Malheureusement, ces affaires traînent en justice depuis trop longtemps. La défense a eu recours à tous les moyens possibles, y compris à des manœuvres dilatoires, pour retarder la procédure. Ivan Babenko, procureur dans l'affaire Berkut
Est-il pertinent de poursuivre l'examen de ces affaires judiciaires ? La poursuite des enquêtes et des procès permettra d'évaluer juridiquement chaque épisode.
« Maïdan et la Révolution de la Dignité sont des moments clés, des tournants dans l'histoire moderne de l'Ukraine. Il est nécessaire que les tribunaux vérifient et évaluent les preuves de l'enquête et de la défense, et qu'ils consignent leur appréciation de ces événements dans le verdict », déclare Yevhenia Zakrevska, avocate et représentante des familles de la Centurie Céleste.

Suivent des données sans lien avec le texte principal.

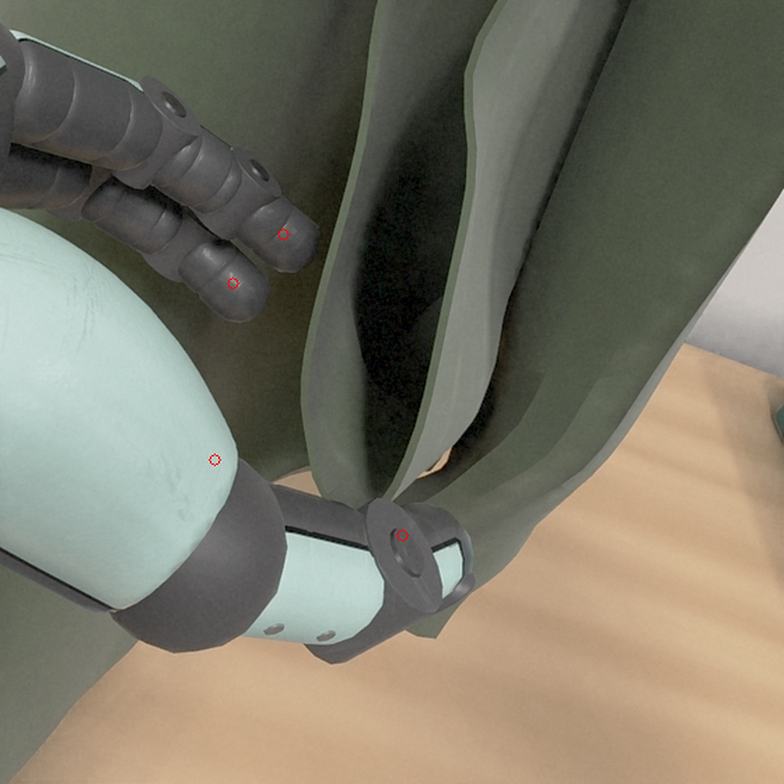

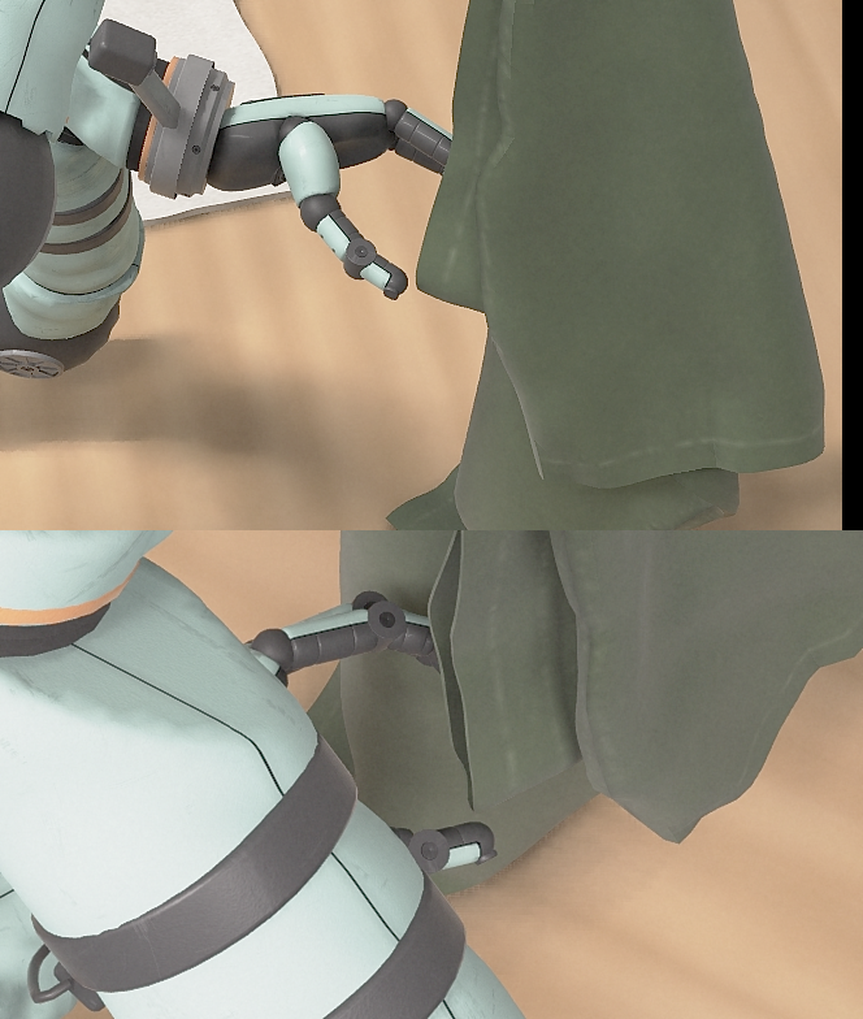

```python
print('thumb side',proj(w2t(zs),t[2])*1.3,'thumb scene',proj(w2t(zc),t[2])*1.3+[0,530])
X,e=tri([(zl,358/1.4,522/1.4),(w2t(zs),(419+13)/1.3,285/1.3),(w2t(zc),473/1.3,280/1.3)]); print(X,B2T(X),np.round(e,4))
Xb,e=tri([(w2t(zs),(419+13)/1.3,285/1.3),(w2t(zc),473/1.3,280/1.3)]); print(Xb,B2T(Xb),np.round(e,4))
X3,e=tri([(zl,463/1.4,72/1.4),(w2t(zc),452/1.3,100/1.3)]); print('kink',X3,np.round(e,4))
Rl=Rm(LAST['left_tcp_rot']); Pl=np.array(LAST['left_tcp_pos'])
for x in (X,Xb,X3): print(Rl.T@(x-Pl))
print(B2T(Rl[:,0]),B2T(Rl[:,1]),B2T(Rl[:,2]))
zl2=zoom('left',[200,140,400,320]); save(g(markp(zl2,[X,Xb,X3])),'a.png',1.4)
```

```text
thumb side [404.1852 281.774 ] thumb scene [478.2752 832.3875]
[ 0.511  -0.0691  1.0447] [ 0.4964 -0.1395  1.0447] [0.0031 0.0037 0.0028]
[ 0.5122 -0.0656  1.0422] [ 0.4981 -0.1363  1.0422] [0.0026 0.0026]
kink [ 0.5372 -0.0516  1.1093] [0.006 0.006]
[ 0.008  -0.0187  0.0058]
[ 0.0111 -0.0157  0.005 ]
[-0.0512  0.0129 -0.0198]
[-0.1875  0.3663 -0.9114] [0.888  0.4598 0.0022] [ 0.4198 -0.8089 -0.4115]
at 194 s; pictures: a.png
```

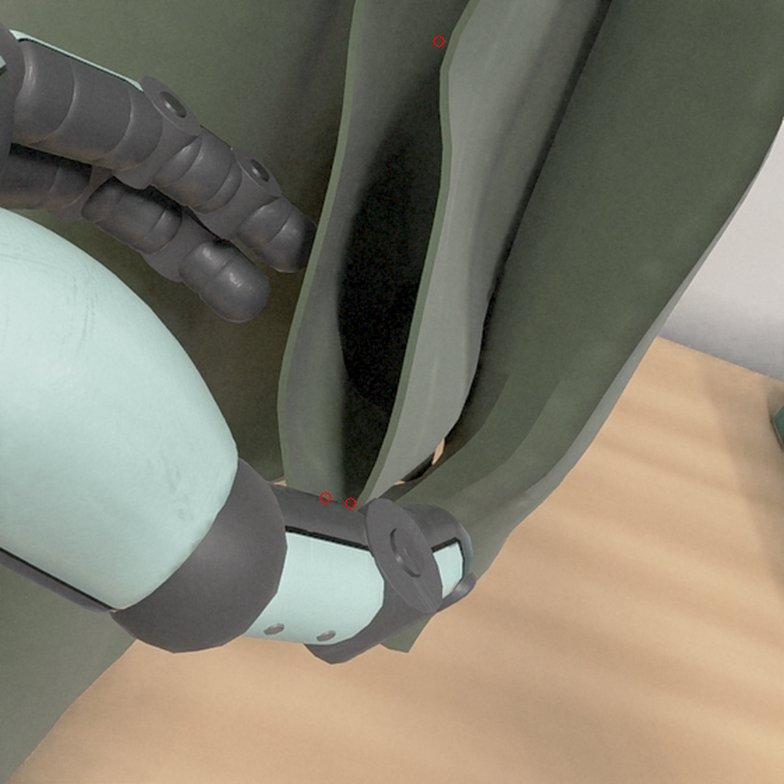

Ceci est nécessaire non seulement pour nous, non seulement pour les victimes, mais aussi pour les générations futures. Je suis convaincue que ces verdicts, ces dossiers, doivent être conservés dans un musée et étudiés dans les écoles. C'est indispensable pour que notre véritable histoire soit connue en Ukraine et à l'étranger, et pour qu'il soit difficile de la réécrire. Yevheniya Zakrevska, représentante des familles de la Centurie Céleste
Le département spécial du Bureau d'enquête de l'État, chargé des affaires de Maïdan, n'a débuté ses activités qu'en 2020. À cette date, il a hérité du bureau du procureur général de plus de 12 000 dossiers, instruits depuis six ans par des procureurs d'autres instances et dont le délai de prescription pour les délits mineurs était expiré. Malgré cela, le Bureau d'enquête de l'État a émis des soupçons à l'encontre de 276 personnes et a transmis des actes d'accusation à la justice contre 237 d'entre elles.
Dans tous les cas de figure, l'accusé sera considéré comme pénalement responsable, et les victimes auront le droit d'intenter une action en justice et de demander réparation.
« Le classement de l’affaire pour non-réhabilitation permet aux victimes d’intenter une action civile en dommages-intérêts contre les auteurs des faits et les défendeurs. Et, au moins dans le cadre de cette procédure, d’obtenir une évaluation juridique partielle des événements de Maïdan. Même si cela sera beaucoup plus difficile pour les victimes », souligne l’avocate Zakrevska.
Une peine sans sanction « réelle » peut nuire à la réputation d'une personne, mais si celle-ci est exemptée de responsabilité pénale, elle n'est pas considérée comme condamnée – aucune conséquence procédurale ne lui est imposée.
Dès lors, le choix de l'option a-t-il une incidence pour les accusés ? Selon le procureur Babenko, l'un des neuf accusés, Dushenko, n'a pas déposé de requête en huis clos car il continue d'exercer ses fonctions au sein des forces de l'ordre, et sa responsabilité pénale pourrait constituer un obstacle.
De plus, dans les procédures pénales où des suspects sont recherchés, le délai de prescription est suspendu. Par conséquent, les personnes impliquées dans les affaires de Maïdan qui se cachent dans les territoires occupés, en Russie ou ailleurs, ne doivent pas espérer que leurs crimes seront oubliés.